Bevacizumab is a recombinant humanized monoclonal antibody that prevents the binding of VEGF to its receptors (rhuMAb-VEGF).12 Bevacizumab has been assessed in phase II and III trials in a wide range of tumor types, with promising results obtained in colorectal cancer, non-small cell lung cancer (NSCLC), renal cell carcinoma, and breast cancer.^13–15 Early studies with bevacizumab added to fluorouracil-based combination chemotherapy (irinotecan, bolus fluorouracil, and leucovorin) presented the first signal as to the prevalence of hypertension with angiogenesis inhibitors. In the study by Hurwitz et al., 402 patients were treated with bevacizumab (5mg per kilogram body weight every two weeks) and hypertension occurred in 22% of the cases (control population—8.3%).
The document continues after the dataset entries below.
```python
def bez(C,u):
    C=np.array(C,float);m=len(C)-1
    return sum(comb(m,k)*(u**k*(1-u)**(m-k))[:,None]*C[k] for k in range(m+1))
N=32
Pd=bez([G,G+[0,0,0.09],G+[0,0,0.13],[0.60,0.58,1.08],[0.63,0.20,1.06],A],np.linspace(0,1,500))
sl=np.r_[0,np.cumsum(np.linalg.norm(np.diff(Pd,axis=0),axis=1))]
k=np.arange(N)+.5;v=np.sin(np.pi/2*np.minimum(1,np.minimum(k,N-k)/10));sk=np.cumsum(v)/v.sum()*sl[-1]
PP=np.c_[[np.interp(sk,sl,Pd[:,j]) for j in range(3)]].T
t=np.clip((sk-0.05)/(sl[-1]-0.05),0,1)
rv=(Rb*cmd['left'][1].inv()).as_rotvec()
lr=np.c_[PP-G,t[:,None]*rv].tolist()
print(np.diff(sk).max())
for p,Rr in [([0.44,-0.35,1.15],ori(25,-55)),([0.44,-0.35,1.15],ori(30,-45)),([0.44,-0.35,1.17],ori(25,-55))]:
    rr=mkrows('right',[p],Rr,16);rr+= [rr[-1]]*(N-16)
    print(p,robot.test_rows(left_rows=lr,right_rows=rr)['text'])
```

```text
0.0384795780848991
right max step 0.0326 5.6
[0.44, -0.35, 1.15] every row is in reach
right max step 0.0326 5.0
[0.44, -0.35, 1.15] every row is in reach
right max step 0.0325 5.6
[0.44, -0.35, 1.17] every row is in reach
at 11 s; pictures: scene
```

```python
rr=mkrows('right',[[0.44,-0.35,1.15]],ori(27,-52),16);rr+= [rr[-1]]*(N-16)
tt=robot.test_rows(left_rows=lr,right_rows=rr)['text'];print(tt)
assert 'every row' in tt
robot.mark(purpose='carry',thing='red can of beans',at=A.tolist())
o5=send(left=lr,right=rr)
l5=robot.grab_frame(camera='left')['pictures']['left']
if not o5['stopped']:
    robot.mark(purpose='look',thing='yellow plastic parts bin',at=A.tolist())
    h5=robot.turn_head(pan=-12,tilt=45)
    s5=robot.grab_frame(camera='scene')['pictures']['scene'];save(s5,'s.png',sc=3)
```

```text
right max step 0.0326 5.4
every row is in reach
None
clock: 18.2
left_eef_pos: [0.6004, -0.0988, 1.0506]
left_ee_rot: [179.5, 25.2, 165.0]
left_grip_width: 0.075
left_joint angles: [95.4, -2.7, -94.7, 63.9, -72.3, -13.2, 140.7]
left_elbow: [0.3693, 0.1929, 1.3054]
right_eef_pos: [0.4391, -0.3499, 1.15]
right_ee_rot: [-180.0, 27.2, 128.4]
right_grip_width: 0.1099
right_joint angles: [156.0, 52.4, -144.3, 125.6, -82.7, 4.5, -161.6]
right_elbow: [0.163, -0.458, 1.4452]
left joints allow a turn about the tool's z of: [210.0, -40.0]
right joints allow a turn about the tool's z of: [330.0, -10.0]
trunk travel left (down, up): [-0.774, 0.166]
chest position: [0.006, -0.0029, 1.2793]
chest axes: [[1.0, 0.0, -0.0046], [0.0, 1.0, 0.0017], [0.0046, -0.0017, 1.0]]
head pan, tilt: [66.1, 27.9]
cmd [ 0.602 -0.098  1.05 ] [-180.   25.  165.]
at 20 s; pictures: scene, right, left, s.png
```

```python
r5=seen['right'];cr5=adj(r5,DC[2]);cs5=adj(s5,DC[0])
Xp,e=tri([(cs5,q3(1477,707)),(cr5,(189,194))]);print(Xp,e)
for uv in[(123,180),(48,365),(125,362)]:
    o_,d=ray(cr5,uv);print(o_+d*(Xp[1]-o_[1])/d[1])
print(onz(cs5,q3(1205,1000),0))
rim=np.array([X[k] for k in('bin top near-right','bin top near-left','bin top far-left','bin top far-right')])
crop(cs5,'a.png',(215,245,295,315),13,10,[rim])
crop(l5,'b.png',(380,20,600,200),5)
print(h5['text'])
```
Grade 3 hypertension (or that requiring therapy) was noted in 11% and 2.3% of the bevacizumab and placebo-treated cohorts, respectively.¹⁴ There were no discontinuations of bevacizumab due to hypertension or hypertension-related deaths in this group. Yang et al. evaluated two doses of bevacizumab (3 and 10mg per kilogram body weight) in patients with metastatic renal cell carcinoma.³ Hypertension was more common in the high-dose bevacizumab group. Among all bevacizumab-treated patients who required therapy for newly diagnosed hypertension (for whom the dates of onset could be most accurately determined), the median interval from the first dose of bevacizumab to the onset of hypertension was 131 days (range 7–316). Hypertension (and BP) uniformly decreased at the completion of therapy; however, and not unexpectedly, complete resolution of these adverse effects could not be confirmed because of multiple confounding variables—such as death and the start of other therapies.³

In a phase III trial conducted by Miller et al. in metastatic breast cancer patients, grade 3 hypertension was observed in 17.9% of those receiving capecitabine and bevacizumab compared with capecitabine alone.¹⁵ Pre-infusion systolic and diastolic BP values dropped by a mean of 2.6 and 0.7mmHg, respectively, in the capecitabine-alone group, while increasing by 5.5 and 4.6mmHg in the capecitabine and bevacizumab combination group; no relationship was observed with the duration of bevacizumab therapy or pre-existing hypertension. In these studies, four patients had bevacizumab stopped as the result of hypertension. An apparent association between proteinuria and hypertension was noted in the combination arm of this study in that patients who developed proteinuria were more likely to become hypertensive (47.1% versus 16.9%; p<0.001) than patients who did not develop proteinuria.¹⁵

BAY 43-9006

BAY 43-9006 is a novel bi-aryl urea initially developed as a specific inhibitor of c-Raf and b-Raf. Subsequent studies have shown this compound also to inhibit several important tyrosine kinases involved in tumor progression, including VEGF.^16–19 Veronese et al. have shown with little question that BAY 43-0096- treated patients, more likely than not, will experience a rise in BP if exposed to this compound in sufficient amounts.20 These investigators have observed significant increases in BP in a large proportion of patients receiving BAY 43-9006. To this end, 12 of 20 patients (60%) studied experienced a systolic BP increase of 20mmHg or more after three weeks of BAY 43-9006 at a dose of 400mg twice daily. These investigators gathered strong supporting evidence suggesting that activation of hypertension-producing neurohumoral pathways and/or overt volume expansion are not major contributing factors to BAY 43- 9006-related hypertension. These studies did, however, observe a rise in vascular stiffness, although it could not be established whether this was a cause or an effect of the BP elevation.²⁰ The frequency with which BP elevations were observed in these studies is higher than that previously observed with both BAY 43-0096 and other angiogenesis inhibitors, in part because these investigators were specifically and carefully observing for BP changes. In other studies, no doubt the gravity of the illness, confounding hemodynamic and volume factors, and limited monitoring precluded an accurate assessment of BP changes.